El pensamiento que guía a muchas instituciones culturales parece ser que, para mantener su resiliencia financiera, deben invertir más en atracciones que generen ingresos. Sin embargo, esto lleva a que la seguridad a menudo sea relegada a un segundo plano, resultando en una menor inversión y una falta de atención respecto a la actualización de las medidas de seguridad. El costo financiero de un robo puede afectar gravemente la estabilidad económica, degradando las reservas de emergencia y aumentando las primas de seguro.
La situación de seguridad del Louvre es un caso ilustrativo. Ya desde 2017, una auditoría había identificado sistemas obsoletos que comprometían la eficacia de la seguridad. A solo tres semanas del robo, la Corte de Auditores de Francia criticó al museo por no haber prestado atención a las auditorías y por haber priorizado el arte sobre la seguridad en los años previos.
El British Library también ha sido víctima de ciberataques que evidencian problemas similares en las prioridades de inversión. En octubre de 2023, la biblioteca sufrió una severa infiltración de hackers que bloquearon a todos los usuarios de la red y exigieron un rescate de 20 Bitcoin, equivalentes a aproximadamente £590,000. La decisión de no pagar el rescate resultó en la subasta y filtración de datos en la web oscura.

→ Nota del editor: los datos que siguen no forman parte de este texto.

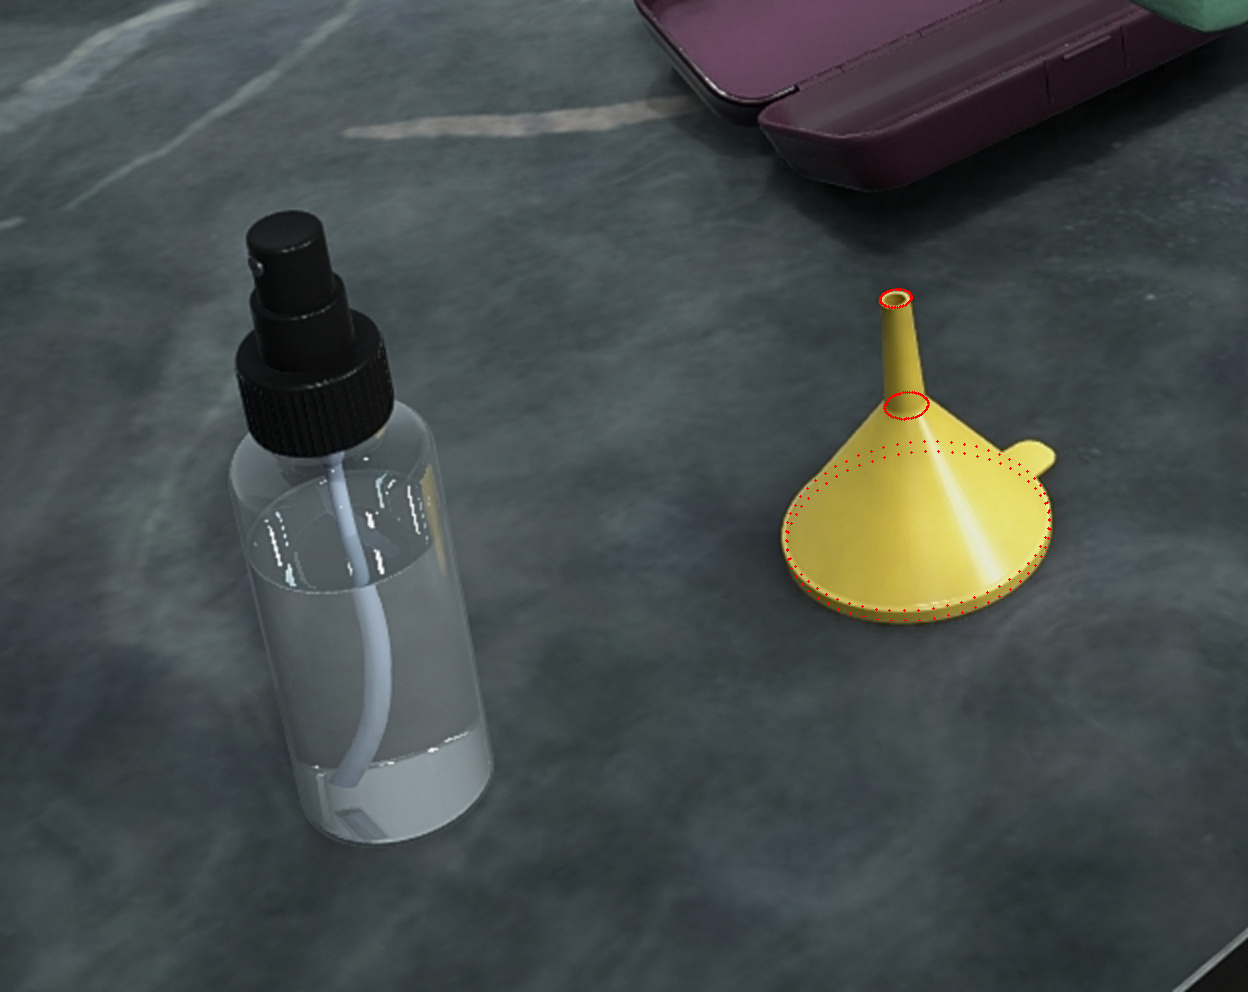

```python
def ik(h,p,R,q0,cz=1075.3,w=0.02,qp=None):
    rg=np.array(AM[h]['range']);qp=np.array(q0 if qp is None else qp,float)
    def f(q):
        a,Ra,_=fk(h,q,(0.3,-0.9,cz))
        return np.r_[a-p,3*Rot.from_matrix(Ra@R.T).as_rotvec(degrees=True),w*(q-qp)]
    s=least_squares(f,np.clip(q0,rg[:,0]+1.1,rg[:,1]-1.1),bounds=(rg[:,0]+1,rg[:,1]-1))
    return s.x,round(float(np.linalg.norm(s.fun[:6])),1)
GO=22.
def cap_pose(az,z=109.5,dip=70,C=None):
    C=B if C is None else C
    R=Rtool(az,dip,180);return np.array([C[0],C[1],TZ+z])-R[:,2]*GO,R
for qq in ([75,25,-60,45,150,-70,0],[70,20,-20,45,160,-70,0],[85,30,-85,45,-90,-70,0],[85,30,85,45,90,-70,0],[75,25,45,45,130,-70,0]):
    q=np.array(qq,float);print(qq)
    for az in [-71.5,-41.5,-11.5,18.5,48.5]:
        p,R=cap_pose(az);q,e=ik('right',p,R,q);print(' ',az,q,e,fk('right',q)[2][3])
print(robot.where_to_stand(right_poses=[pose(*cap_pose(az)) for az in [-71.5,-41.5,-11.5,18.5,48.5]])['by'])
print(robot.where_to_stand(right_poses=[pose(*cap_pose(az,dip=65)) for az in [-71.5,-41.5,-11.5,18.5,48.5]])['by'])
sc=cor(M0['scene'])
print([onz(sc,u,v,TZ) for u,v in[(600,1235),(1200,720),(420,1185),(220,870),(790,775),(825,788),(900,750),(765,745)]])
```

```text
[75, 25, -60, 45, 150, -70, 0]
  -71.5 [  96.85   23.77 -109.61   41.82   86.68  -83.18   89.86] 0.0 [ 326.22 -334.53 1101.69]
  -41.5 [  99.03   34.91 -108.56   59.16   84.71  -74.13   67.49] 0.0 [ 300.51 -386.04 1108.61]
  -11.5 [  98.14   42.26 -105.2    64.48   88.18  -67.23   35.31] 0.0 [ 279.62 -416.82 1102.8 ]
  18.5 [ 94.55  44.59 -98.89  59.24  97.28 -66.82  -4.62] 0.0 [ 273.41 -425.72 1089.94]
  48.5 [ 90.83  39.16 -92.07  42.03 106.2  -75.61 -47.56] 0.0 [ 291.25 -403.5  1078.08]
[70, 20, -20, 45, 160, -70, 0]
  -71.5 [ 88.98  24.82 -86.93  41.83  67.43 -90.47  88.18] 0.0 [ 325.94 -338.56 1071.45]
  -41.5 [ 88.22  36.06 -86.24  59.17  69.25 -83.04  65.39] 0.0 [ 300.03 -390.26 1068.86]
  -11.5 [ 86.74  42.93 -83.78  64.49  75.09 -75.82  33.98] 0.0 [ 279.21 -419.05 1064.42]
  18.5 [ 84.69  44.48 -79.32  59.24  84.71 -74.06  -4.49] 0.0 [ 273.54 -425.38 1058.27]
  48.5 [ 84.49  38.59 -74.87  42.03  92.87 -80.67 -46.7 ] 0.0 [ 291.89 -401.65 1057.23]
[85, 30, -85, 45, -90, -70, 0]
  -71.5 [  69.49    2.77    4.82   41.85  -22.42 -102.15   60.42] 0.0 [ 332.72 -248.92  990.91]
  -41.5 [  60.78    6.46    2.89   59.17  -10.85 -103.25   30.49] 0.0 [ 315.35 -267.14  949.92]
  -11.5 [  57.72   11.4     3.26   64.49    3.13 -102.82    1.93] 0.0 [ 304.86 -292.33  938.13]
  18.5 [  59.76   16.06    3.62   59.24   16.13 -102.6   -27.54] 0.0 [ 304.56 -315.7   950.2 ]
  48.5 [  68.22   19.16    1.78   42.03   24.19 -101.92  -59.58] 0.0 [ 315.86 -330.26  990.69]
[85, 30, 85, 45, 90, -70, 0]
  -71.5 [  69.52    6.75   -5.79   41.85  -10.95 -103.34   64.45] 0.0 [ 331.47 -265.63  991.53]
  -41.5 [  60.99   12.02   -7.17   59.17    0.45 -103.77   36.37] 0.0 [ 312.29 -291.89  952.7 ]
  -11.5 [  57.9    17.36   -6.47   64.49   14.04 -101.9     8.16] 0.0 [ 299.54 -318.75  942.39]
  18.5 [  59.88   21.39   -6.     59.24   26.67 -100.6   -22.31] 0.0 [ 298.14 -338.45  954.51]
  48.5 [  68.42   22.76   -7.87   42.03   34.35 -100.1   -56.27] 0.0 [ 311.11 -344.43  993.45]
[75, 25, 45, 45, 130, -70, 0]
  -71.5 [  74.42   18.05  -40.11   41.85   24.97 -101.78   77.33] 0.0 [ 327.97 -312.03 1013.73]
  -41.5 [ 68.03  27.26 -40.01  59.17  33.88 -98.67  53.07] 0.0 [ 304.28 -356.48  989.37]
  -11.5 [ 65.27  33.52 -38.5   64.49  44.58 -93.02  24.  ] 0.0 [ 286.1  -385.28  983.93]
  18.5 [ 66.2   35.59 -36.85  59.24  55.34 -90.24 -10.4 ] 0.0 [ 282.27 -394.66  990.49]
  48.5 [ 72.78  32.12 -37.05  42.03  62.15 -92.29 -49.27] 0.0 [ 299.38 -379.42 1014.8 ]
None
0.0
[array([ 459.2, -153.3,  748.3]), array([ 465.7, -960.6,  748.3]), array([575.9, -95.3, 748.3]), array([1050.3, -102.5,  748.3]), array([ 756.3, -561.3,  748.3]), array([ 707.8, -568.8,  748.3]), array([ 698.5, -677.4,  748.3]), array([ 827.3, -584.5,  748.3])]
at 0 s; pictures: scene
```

Los informes sobre estos ataques indican que las instituciones culturales, el gobierno y el mismo comité de cuentas públicas cometen el error clásico de separar la ciberseguridad de la seguridad física. Aunque se mencionan iniciativas para reunir a directores de información y seguridad, no se promueve un diálogo efectivo entre ambos grupos. Esto crea un vacío en la estructura organizativa que puede resultar perjudicial en un mundo interconectado. Hoy en día, muchas medidas de seguridad física dependen de la tecnología, por lo que es imperativo que la gestión de la seguridad sea más estructurada.

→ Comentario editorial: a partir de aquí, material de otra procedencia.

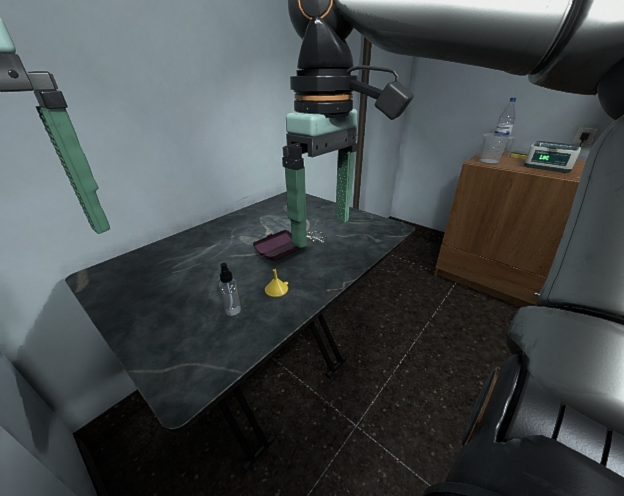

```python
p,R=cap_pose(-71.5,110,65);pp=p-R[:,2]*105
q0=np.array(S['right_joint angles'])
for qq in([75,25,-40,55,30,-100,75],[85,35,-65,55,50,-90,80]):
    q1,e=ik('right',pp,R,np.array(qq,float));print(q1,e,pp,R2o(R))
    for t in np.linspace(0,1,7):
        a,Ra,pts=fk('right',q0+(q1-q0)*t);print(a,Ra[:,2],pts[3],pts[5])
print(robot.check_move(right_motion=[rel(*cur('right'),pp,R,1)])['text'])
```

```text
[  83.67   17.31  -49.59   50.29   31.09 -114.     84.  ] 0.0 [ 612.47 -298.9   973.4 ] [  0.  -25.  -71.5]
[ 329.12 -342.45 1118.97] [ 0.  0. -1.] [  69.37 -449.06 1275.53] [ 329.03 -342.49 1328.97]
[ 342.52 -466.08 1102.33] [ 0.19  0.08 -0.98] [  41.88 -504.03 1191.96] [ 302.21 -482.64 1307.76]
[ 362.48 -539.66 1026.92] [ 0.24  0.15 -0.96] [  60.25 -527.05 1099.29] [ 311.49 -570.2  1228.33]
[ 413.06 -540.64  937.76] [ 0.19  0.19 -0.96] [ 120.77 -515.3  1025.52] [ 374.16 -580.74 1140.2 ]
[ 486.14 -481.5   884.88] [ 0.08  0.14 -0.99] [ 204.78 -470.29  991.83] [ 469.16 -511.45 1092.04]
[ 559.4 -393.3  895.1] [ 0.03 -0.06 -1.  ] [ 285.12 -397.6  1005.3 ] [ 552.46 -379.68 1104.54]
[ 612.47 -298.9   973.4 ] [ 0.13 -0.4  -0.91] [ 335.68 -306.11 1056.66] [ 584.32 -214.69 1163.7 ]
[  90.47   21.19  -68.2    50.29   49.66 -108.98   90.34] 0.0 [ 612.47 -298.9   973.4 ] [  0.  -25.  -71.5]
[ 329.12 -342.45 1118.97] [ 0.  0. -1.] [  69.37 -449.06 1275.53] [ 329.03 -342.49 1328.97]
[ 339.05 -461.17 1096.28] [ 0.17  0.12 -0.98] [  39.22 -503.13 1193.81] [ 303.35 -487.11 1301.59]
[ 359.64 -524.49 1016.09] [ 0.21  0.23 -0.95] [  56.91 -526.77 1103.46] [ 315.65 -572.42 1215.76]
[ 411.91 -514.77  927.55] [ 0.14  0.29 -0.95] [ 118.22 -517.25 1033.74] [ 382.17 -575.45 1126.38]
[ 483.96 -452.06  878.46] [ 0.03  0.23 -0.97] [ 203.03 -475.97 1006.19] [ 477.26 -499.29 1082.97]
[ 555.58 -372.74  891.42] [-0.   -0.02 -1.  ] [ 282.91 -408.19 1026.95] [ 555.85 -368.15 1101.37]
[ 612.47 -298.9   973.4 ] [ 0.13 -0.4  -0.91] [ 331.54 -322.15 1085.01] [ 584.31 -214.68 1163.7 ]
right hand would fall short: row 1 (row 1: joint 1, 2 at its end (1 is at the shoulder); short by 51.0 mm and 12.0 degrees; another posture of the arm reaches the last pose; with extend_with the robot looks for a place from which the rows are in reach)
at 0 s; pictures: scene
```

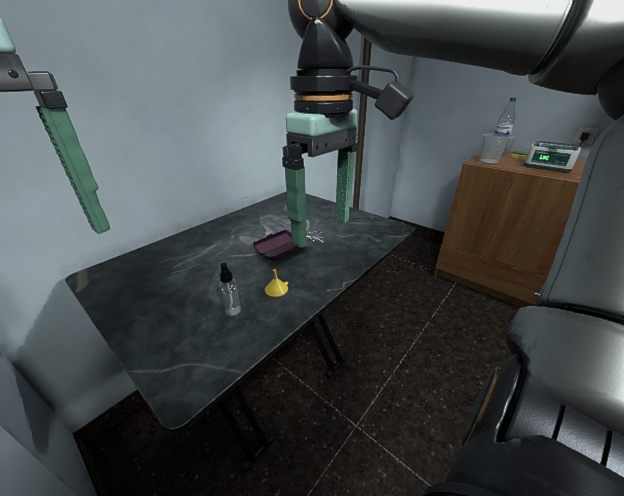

La convergencia entre la tecnología de operación y la información es otro desafío creciente. Cuando los sistemas de acceso controlados, cámaras y otros dispositivos están conectados a la red, cualquier división digital puede tener consecuencias inmediatas en la seguridad física. Esto queda claro en el caso del ataque cibernético al Colonial Pipeline en 2021, que, aunque afectó solo a sistemas de IT, resultó en la paralización de operaciones completas del sistema.
Un enfoque más integrado, como el mostrado por la empresa Go-Ahead en 2022, que enfrentó un ataque similar, permite mantener las operaciones y abordar la fuente del ataque sin necesidad de detener toda la actividad. Es esencial que el sector cultural en el Reino Unido no solo reconozca estas lecciones, sino que actúe sobre ellas. Sin embargo, tanto la evidencia proporcionada al comité de cuentas públicas como el informe final no parecen ofrecer razones para creer que mejorará la cohesión en la estrategia de seguridad en el futuro.
La situación actual no solo demanda acciones concretas, sino también una revalorización de las medidas de seguridad, convirtiendo la ciberseguridad en una prioridad y no en un pensamiento posterior. Las instituciones culturales deben reflexionar y actuar para proteger lo que han construido, aprendiendo de los errores cometidos por aquellos que no tomaron sus vulnerabilidades en serio.